The puzzles and the endings were very confusing in this game. I couldn't help but wonder what, exactly, was the point for some of them at several points throughout my playthrough. The problem is that the game lacks logical flow in many of its departments. (Spoiler - click to show)e.g. The puzzles — you pull the lever? To make someone scream? What for? I thought you were trying to escape? There was also the sitting skeleton in the room you return to near the end of the game — is that the old man, and if so, how did he wither down to just his bones during the short period of time that we were gone? Is the implication that something happened during our brief sojourn into the outer walls to influence our perception of time or otherwise just make time go faster? But again, I ask, what for? There's just too many questions and not enough answers. The ending, when it came, was just as abrupt and as nonsensical as many of the events that happened before. (Spoiler - click to show)I've only managed to get one ending, with the variation of how many times or whether you managed to pull the lever at all. Let me know if there's anyone out there who's managed to get something different. But the author did describe their game as being "rather confusing" in the game description, so I suppose all of this should've been expected, anyways.

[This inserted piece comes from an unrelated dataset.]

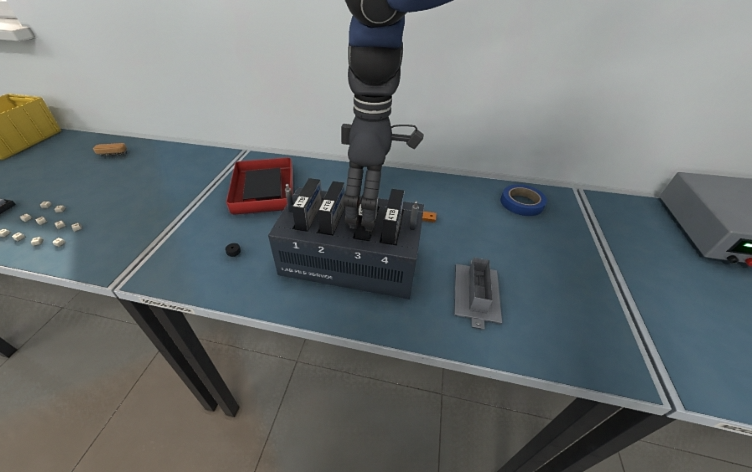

I looked up the title out of curiosity. Surprisingly, "The Mamertine" is a real place — an ancient prison used in Roman times — located in Rome, Italy. It's obviously fallen out of use now, and was in fact used by the Christians for worship since medieval times (the site, at least, apparently not the prison itself), so I'm having a fun time trying to place the "cult" that the player escaped from (Spoiler - click to show)— and, assumedly, been brought back into — in history and recognize its historical significance, if there's any to speak of in the first place ((Spoiler - click to show)and though some of the tools that appeared throughout this game gave off the feeling that the game is based in if not modern, at least very recent times). I'm now just curious why the author decided to choose the Mamertine as the setting at all (assuming it's even eponymous in the first place?). It just seems rather niche and sort of out-of-the-way, not an obvious choice for any author.

This game did make me think of other games with similar fuzzy categories — A Long Way to the Nearest Star or JELLY (my personal favorite), for games that also kind of attempted to destroy, merge, blend (I don't know, okay) the boundaries between Twine/hypertext and parsers, and even The Master of the Land, though that one's more of a conversation puzzle game than parser and a bit more far-off than the others. Anyways, what I'm mostly saying is that these types of games are an interesting developmental direction that should be further explored. (Cue tiny me cheering in a tinny voice at the back: Yeah! Break the boundaries, baby! Okay, that was embarassing. Ignore that.)

As afternotes — I liked the signage of the 'cult' in the story, as well as the background music, which is definitely not for everyone, but I personally found it suited the progression of the game very well — though it stopped quarterway during play for me. Visual design was okay; the fonts could have been done better. Some proofreading and work on sentence structure might be in order to fix a couple obvious mistakes (e.g. (Spoiler - click to show)"You are you don't think ..." right in the beginning few pages) and to break up run-on sentences.